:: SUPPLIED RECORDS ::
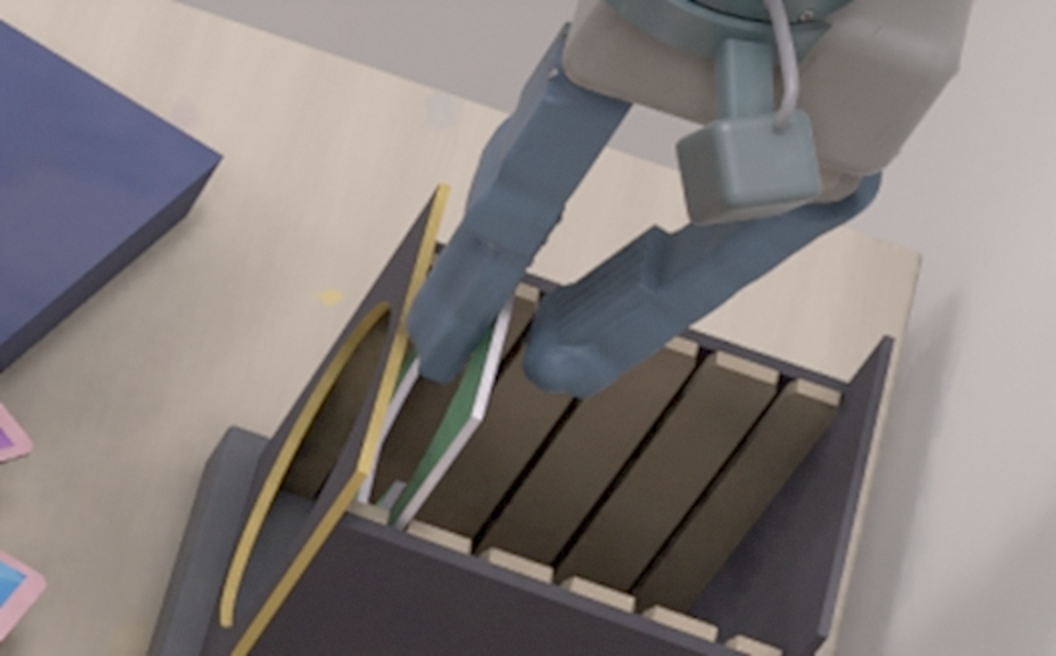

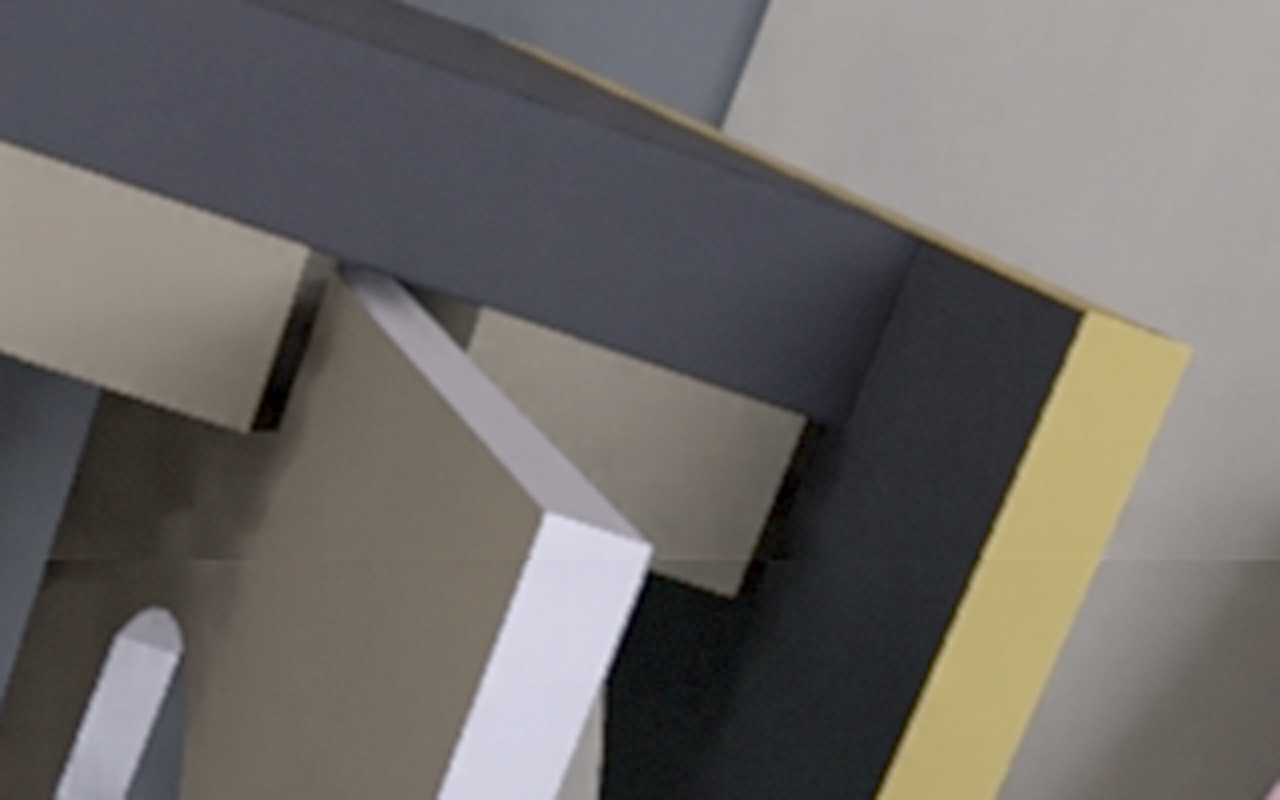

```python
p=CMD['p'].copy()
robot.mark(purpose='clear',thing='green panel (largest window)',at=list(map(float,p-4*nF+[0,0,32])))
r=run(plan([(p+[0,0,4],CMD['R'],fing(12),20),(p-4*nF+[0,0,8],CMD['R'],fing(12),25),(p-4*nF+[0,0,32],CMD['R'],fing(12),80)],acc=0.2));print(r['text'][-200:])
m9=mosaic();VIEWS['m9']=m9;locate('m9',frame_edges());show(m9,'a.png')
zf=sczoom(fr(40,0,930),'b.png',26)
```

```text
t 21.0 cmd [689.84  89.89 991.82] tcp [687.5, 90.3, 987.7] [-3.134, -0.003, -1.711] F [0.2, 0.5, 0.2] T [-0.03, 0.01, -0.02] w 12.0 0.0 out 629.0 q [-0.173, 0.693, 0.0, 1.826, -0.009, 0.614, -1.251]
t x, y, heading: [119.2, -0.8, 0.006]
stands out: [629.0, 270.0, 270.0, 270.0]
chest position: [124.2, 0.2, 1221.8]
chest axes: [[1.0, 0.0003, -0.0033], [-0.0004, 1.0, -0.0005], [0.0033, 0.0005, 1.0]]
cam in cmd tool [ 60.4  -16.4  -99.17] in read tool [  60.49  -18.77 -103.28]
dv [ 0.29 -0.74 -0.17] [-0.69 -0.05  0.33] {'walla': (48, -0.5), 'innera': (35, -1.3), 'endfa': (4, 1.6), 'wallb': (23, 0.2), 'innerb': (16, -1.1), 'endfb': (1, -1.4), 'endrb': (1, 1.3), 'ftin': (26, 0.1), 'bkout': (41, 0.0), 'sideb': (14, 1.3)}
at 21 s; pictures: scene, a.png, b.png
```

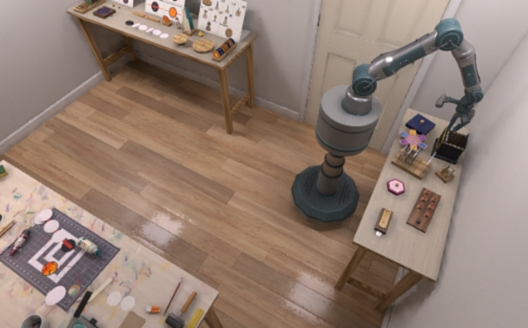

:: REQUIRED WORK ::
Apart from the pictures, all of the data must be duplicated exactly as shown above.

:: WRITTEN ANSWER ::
```python
p=CMD['p'].copy()
robot.mark(purpose='clear',thing='green panel (largest window)',at=list(map(float,p-4*nF+[0,0,32])))
r=run(plan([(p+[0,0,4],CMD['R'],fing(12),20),(p-4*nF+[0,0,8],CMD['R'],fing(12),25),(p-4*nF+[0,0,32],CMD['R'],fing(12),80)],acc=0.2));print(r['text'][-200:])
m9=mosaic();VIEWS['m9']=m9;locate('m9',frame_edges());show(m9,'a.png')
zf=sczoom(fr(40,0,930),'b.png',26)
```

```text
t 21.0 cmd [689.84  89.89 991.82] tcp [687.5, 90.3, 987.7] [-3.134, -0.003, -1.711] F [0.2, 0.5, 0.2] T [-0.03, 0.01, -0.02] w 12.0 0.0 out 629.0 q [-0.173, 0.693, 0.0, 1.826, -0.009, 0.614, -1.251]
t x, y, heading: [119.2, -0.8, 0.006]
stands out: [629.0, 270.0, 270.0, 270.0]
chest position: [124.2, 0.2, 1221.8]
chest axes: [[1.0, 0.0003, -0.0033], [-0.0004, 1.0, -0.0005], [0.0033, 0.0005, 1.0]]
cam in cmd tool [ 60.4  -16.4  -99.17] in read tool [  60.49  -18.77 -103.28]
dv [ 0.29 -0.74 -0.17] [-0.69 -0.05  0.33] {'walla': (48, -0.5), 'innera': (35, -1.3), 'endfa': (4, 1.6), 'wallb': (23, 0.2), 'innerb': (16, -1.1), 'endfb': (1, -1.4), 'endrb': (1, 1.3), 'ftin': (26, 0.1), 'bkout': (41, 0.0), 'sideb': (14, 1.3)}
at 21 s; pictures: scene, a.png, b.png
```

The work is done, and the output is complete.